英国バイオバンクの成人参加者215,832人(平均年齢56.52歳、54.3%が女性)を対象とし、2006年3月31日から2010年10月1日に採取された単回スポット尿サンプルを用いて24時間尿中ナトリウム排泄量をINTERSALT方程式により推定した。
背景
■ アトピー性皮膚炎(AD)と食事の関連性については十分に解明されておらず、これを理解することは疾患経過の多様性を説明するのに役立つ可能性がある。
目的
■ 尿中ナトリウムをバイオマーカーとして用いて推定した、食事からのナトリウム摂取が大規模な人口ベースのコホートにおけるADとどの程度関連しているかを判断する。
デザイン、設定、参加者
■ 英国バイオバンクの成人参加者(37〜73歳)を対象としたこの横断研究では、2006年3月31日から2010年10月1日に採取された単回のスポット尿サンプルを用いて24時間尿中ナトリウム排泄量を推定した。
■ 計算には性別特異的な国際協力研究(INTERSALT)の方程式を使用し、体格指数、年齢、尿中のカリウム・ナトリウム・クレアチニン濃度を組み込んだ。
■ データ分析は2022年2月23日から2024年3月20日に行われた。
曝露
■ 主な曝露要因は24時間尿中ナトリウム排泄量だった。
主なアウトカムと検査
■ 主なアウトカムは、連携した電子医療記録からの診断コードと処方コードに基づくADまたは活動性ADだった。
■ 年齢、性別、人種と民族、Townsend剥奪指数、教育を調整した多変量ロジスティック回帰モデルを用いて関連性を測定した。
結果
■ 分析サンプルは215,832人の参加者で構成され(平均[SD]年齢、56.52[8.06]歳;54.3%が女性)、推定24時間尿中ナトリウム排泄量の平均(SD)は1日あたり3.01(0.82)gで、10,839人(5.0%)がADと診断されていた。
■ 多変量ロジスティック回帰分析の結果、推定24時間尿中ナトリウム排泄量が1g増加するごとに、ADのオッズが増加(調整オッズ比[AOR]、1.11;95%CI、1.07-1.14)、活動性ADのオッズが増加(AOR、1.16;95%CI、1.05-1.28)、ADの重症度増加のオッズが増加(AOR、1.11;95%CI、1.07-1.15)することが明らかになった。

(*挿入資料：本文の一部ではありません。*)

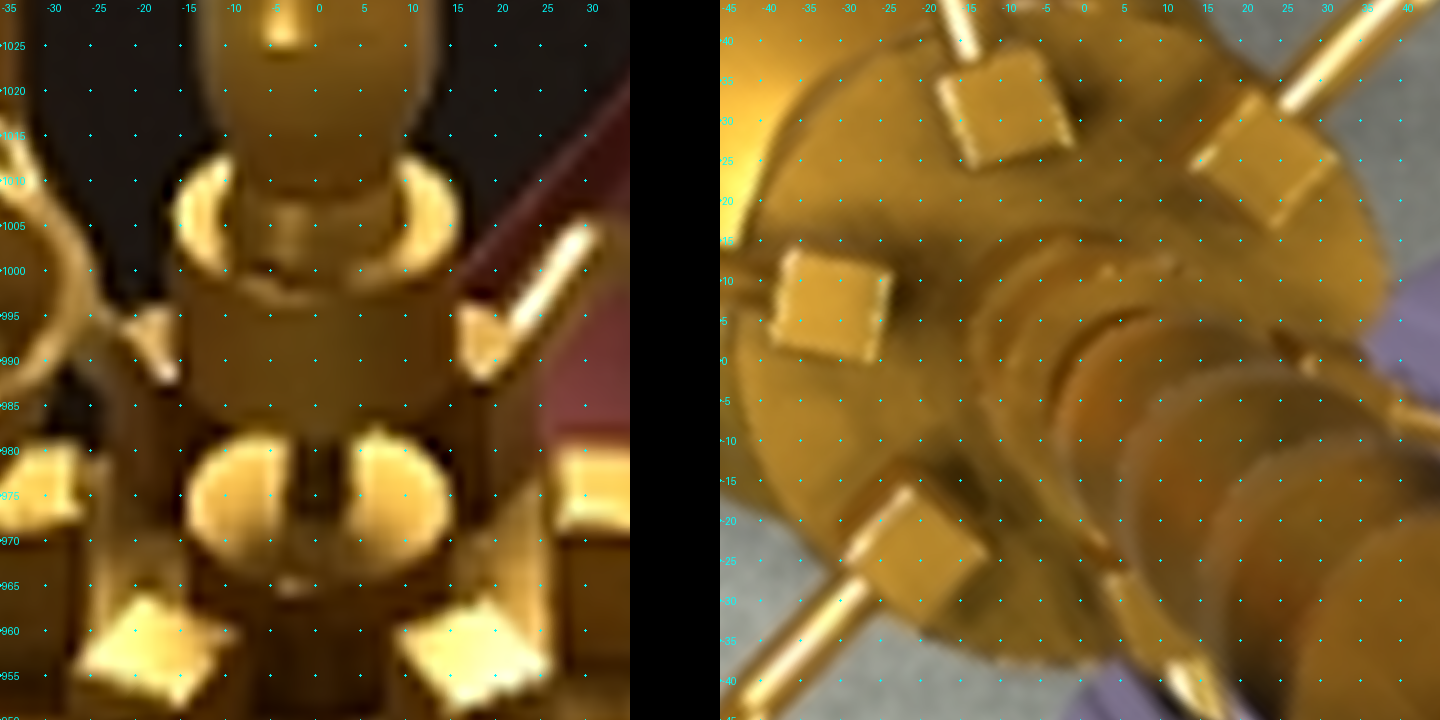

■ 米国国民健康栄養調査からの13,014人の検証コホートでは、食事リコール質問票を用いて推定した食事性ナトリウム摂取量が1日あたり1g高いことは、現在のADのリスク増加と関連していた(AOR、1.22;95%CI、1.01-1.47)。
結論と関連性
■ これらの結果は、食事からのナトリウム摂取量の制限がADに対する費用対効果の高い低リスクの介入となる可能性があることを示唆している。
論文のまとめ
✅️ 推定24時間尿中ナトリウム排泄量が1g増加するごとに、アトピー性皮膚炎のオッズが増加(調整オッズ比1.11;95%CI、1.07-1.14)、活動性アトピー性皮膚炎のオッズが増加(調整オッズ比1.16;95%CI、1.05-1.28)した。
【簡単な解説】1日に尿から排出されるナトリウム(塩分)の量が1グラム増えるごとに、アトピー性皮膚炎にかかるリスクが約11%高くなり、現在症状が出ているアトピー性皮膚炎のリスクは約16%高くなることがわかりました。
✅️ 米国国民健康栄養調査の検証コホート13,014人では、食事リコール質問票で推定した食事性ナトリウム摂取量が1日あたり1g高いことが、現在のアトピー性皮膚炎リスク増加と関連していた(調整オッズ比1.22;95%CI、1.01-1.47)。
【簡単な解説】この研究結果を確認するため、アメリカの別の健康調査データ(約1万3千人)でも調べたところ、食事から摂るナトリウム(塩分)が1グラム多いと、アトピー性皮膚炎のリスクが約22%高くなることがわかりました。